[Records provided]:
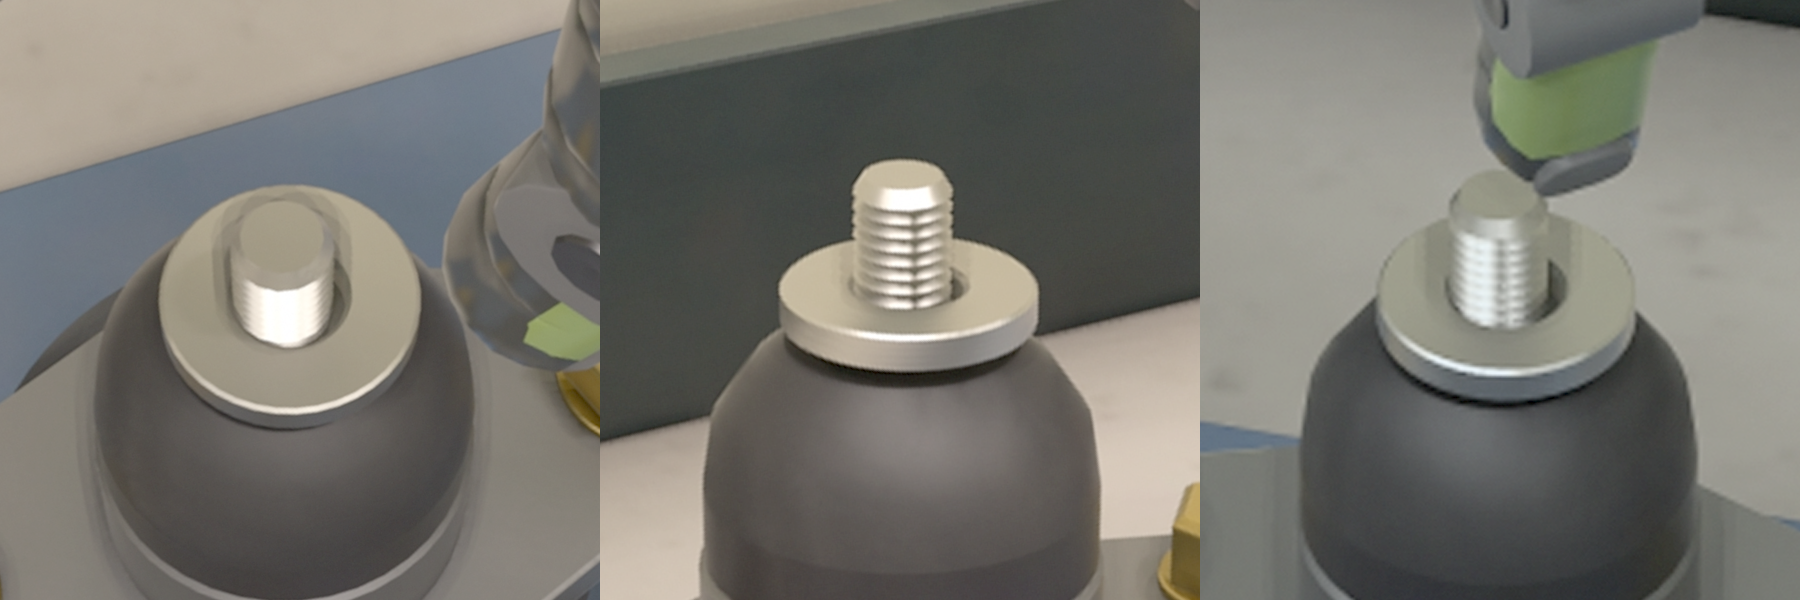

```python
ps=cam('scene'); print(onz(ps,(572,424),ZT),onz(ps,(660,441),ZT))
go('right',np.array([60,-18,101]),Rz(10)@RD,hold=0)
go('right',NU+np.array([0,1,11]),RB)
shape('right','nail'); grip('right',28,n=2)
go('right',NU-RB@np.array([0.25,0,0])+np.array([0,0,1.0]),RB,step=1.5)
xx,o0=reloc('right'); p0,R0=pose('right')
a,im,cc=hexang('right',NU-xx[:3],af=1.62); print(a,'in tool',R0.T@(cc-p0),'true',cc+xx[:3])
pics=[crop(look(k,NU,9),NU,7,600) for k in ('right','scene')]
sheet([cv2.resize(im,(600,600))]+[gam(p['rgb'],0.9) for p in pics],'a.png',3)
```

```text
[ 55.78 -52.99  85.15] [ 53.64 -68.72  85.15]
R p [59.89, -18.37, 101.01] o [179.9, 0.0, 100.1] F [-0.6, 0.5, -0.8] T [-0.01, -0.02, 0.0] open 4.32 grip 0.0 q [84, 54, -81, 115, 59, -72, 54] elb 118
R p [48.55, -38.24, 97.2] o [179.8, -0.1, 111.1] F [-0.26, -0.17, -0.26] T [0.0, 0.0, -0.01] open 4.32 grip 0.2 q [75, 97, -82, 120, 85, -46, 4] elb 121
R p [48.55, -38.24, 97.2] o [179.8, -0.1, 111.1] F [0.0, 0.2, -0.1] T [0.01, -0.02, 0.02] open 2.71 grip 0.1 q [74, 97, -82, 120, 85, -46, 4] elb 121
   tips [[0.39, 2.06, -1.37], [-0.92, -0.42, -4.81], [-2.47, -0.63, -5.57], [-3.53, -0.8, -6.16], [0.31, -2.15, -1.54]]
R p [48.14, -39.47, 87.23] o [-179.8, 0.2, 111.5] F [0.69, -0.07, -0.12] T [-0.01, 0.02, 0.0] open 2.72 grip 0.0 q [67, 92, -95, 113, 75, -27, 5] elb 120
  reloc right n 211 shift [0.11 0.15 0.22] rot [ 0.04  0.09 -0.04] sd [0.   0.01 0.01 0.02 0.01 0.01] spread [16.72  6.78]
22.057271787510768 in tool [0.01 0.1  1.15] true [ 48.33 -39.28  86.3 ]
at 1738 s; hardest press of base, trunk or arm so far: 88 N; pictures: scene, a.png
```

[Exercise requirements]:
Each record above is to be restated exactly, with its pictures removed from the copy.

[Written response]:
```python
ps=cam('scene'); print(onz(ps,(572,424),ZT),onz(ps,(660,441),ZT))
go('right',np.array([60,-18,101]),Rz(10)@RD,hold=0)
go('right',NU+np.array([0,1,11]),RB)
shape('right','nail'); grip('right',28,n=2)
go('right',NU-RB@np.array([0.25,0,0])+np.array([0,0,1.0]),RB,step=1.5)
xx,o0=reloc('right'); p0,R0=pose('right')
a,im,cc=hexang('right',NU-xx[:3],af=1.62); print(a,'in tool',R0.T@(cc-p0),'true',cc+xx[:3])
pics=[crop(look(k,NU,9),NU,7,600) for k in ('right','scene')]
sheet([cv2.resize(im,(600,600))]+[gam(p['rgb'],0.9) for p in pics],'a.png',3)
```

```text
[ 55.78 -52.99  85.15] [ 53.64 -68.72  85.15]
R p [59.89, -18.37, 101.01] o [179.9, 0.0, 100.1] F [-0.6, 0.5, -0.8] T [-0.01, -0.02, 0.0] open 4.32 grip 0.0 q [84, 54, -81, 115, 59, -72, 54] elb 118
R p [48.55, -38.24, 97.2] o [179.8, -0.1, 111.1] F [-0.26, -0.17, -0.26] T [0.0, 0.0, -0.01] open 4.32 grip 0.2 q [75, 97, -82, 120, 85, -46, 4] elb 121
R p [48.55, -38.24, 97.2] o [179.8, -0.1, 111.1] F [0.0, 0.2, -0.1] T [0.01, -0.02, 0.02] open 2.71 grip 0.1 q [74, 97, -82, 120, 85, -46, 4] elb 121
   tips [[0.39, 2.06, -1.37], [-0.92, -0.42, -4.81], [-2.47, -0.63, -5.57], [-3.53, -0.8, -6.16], [0.31, -2.15, -1.54]]
R p [48.14, -39.47, 87.23] o [-179.8, 0.2, 111.5] F [0.69, -0.07, -0.12] T [-0.01, 0.02, 0.0] open 2.72 grip 0.0 q [67, 92, -95, 113, 75, -27, 5] elb 120
  reloc right n 211 shift [0.11 0.15 0.22] rot [ 0.04  0.09 -0.04] sd [0.   0.01 0.01 0.02 0.01 0.01] spread [16.72  6.78]
22.057271787510768 in tool [0.01 0.1  1.15] true [ 48.33 -39.28  86.3 ]
at 1738 s; hardest press of base, trunk or arm so far: 88 N; pictures: scene, a.png
```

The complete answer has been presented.